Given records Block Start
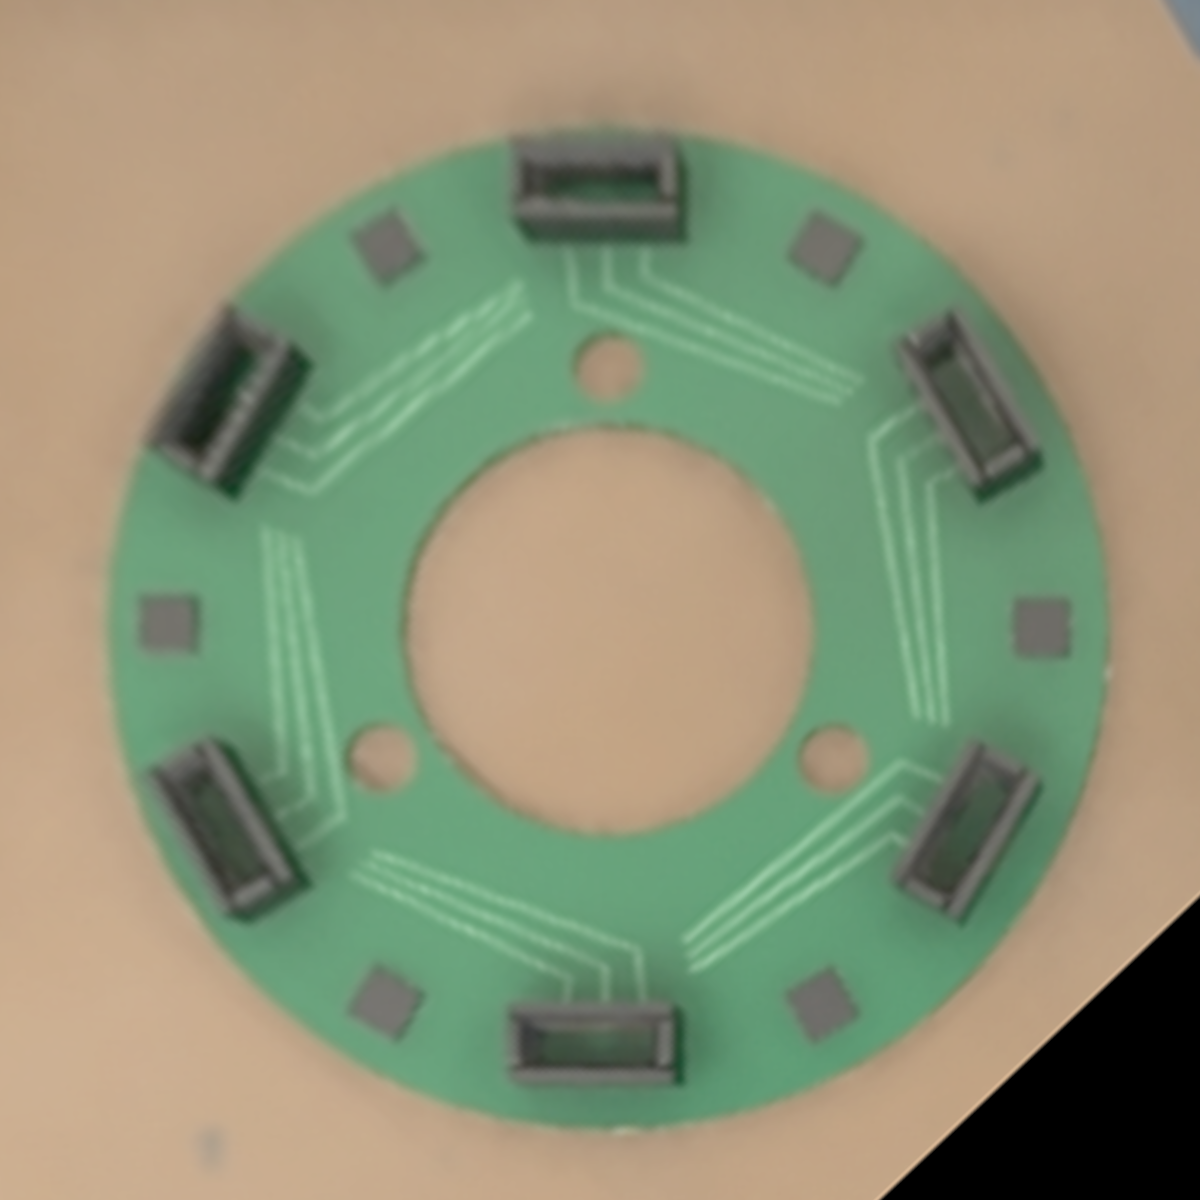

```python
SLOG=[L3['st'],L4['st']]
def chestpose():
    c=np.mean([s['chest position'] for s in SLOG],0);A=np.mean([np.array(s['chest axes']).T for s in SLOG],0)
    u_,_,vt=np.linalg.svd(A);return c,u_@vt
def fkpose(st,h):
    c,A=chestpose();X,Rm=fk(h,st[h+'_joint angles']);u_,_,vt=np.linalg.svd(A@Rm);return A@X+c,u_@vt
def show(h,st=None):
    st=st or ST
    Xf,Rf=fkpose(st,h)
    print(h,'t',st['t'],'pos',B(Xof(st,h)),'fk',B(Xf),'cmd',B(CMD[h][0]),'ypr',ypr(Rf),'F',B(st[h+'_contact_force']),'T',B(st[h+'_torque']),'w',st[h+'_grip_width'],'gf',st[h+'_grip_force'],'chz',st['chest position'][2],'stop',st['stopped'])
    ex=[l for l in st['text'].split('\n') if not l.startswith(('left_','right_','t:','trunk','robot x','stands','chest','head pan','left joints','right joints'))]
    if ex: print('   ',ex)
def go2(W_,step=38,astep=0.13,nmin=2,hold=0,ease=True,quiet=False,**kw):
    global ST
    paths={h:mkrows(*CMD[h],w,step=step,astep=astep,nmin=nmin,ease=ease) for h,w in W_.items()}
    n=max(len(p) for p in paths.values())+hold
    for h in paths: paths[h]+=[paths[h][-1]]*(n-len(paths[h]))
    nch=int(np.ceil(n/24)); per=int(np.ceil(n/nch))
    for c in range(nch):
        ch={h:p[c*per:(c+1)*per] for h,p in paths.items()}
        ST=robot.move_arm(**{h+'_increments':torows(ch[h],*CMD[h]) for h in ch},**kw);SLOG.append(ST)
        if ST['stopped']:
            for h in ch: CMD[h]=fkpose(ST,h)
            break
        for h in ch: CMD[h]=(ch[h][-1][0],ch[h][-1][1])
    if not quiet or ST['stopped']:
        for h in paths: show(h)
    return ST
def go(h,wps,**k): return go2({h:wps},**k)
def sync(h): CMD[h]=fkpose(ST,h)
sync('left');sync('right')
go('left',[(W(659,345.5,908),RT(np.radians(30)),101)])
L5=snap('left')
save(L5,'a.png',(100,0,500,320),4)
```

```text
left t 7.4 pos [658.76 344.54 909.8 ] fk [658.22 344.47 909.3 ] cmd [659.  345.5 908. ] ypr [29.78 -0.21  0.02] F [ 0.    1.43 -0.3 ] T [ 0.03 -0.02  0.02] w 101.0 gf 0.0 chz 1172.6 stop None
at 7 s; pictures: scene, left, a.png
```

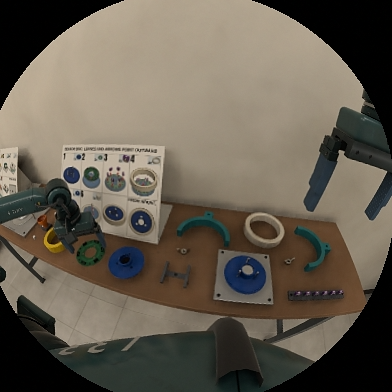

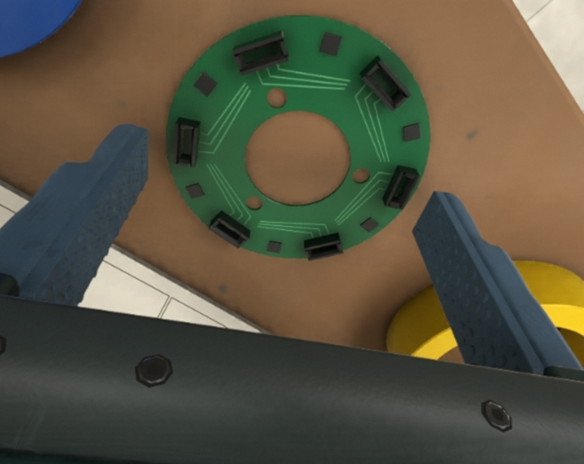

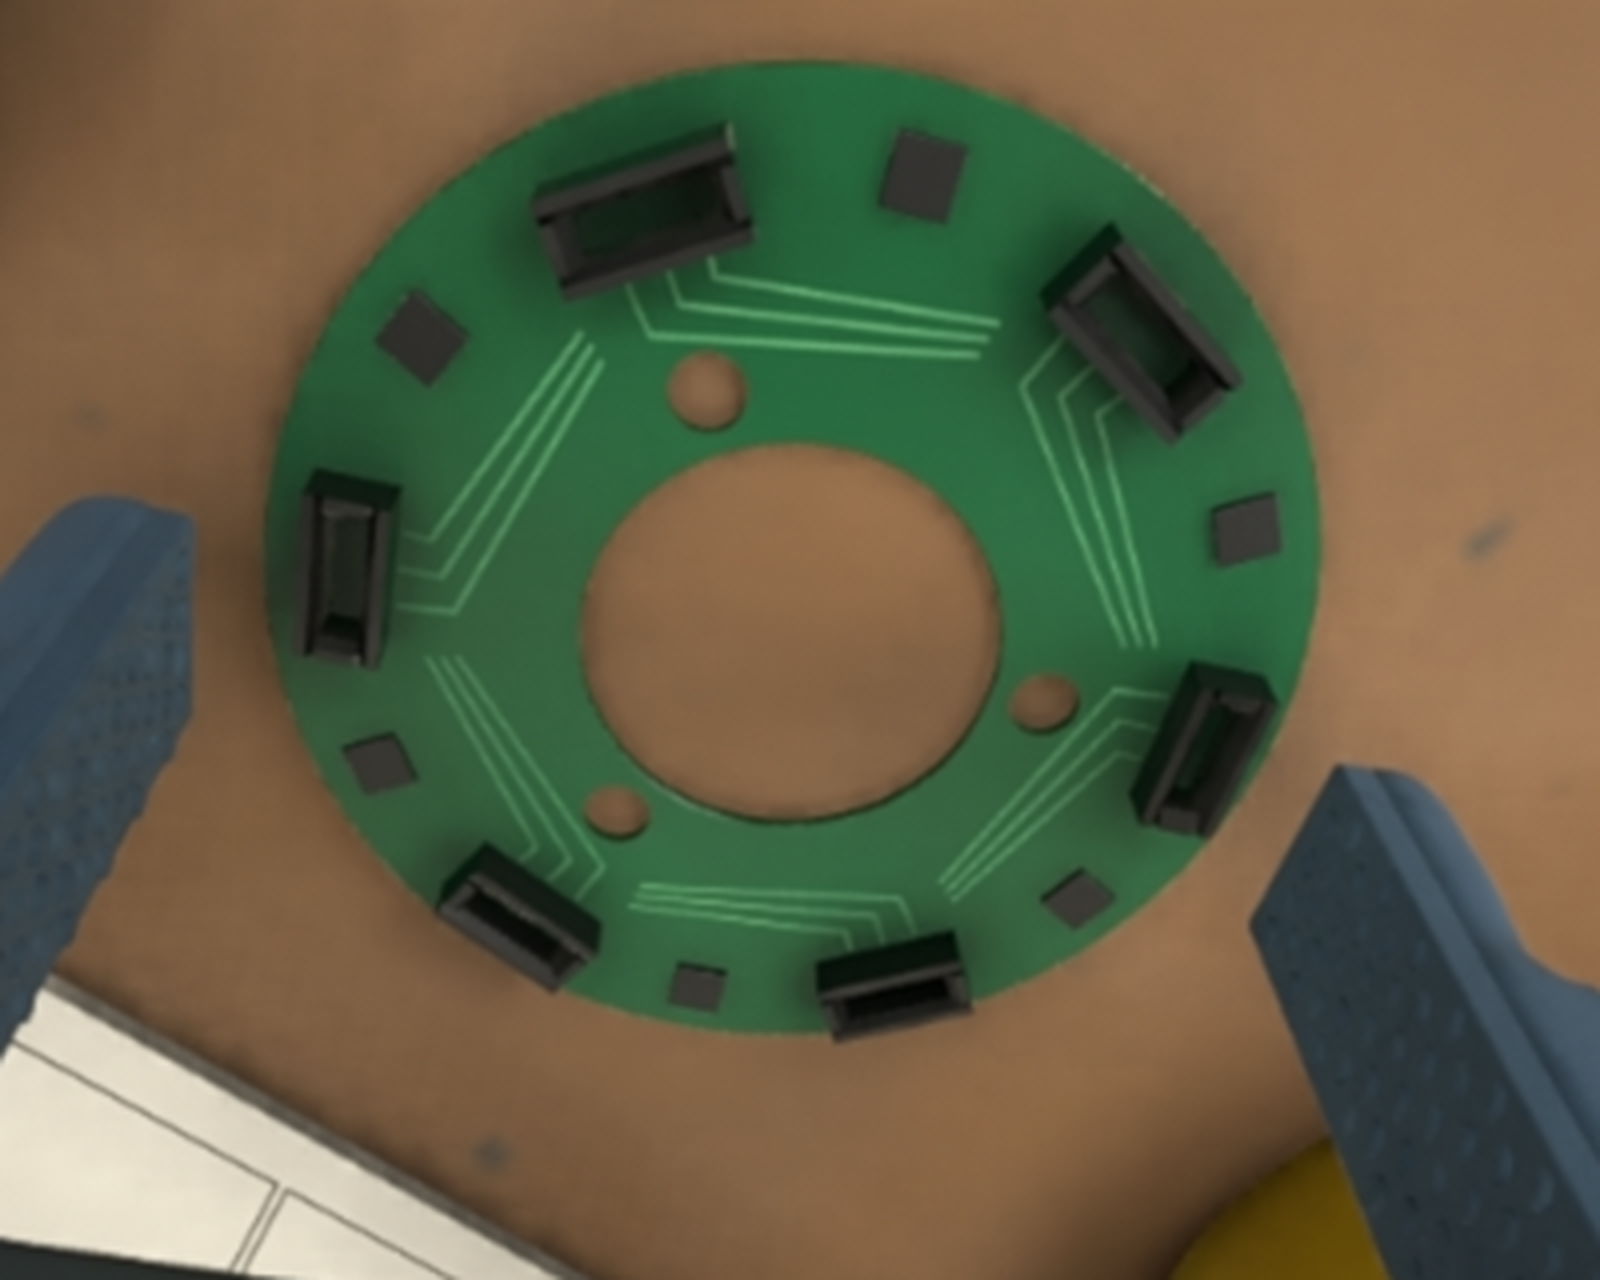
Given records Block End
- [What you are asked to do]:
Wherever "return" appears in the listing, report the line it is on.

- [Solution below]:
    u_,_,vt=np.linalg.svd(A);return c,u_@vt
    c,A=chestpose();X,Rm=fk(h,st[h+'_joint angles']);u_,_,vt=np.linalg.svd(A@Rm);return A@X+c,u_@vt
    return ST
def go(h,wps,**k): return go2({h:wps},**k)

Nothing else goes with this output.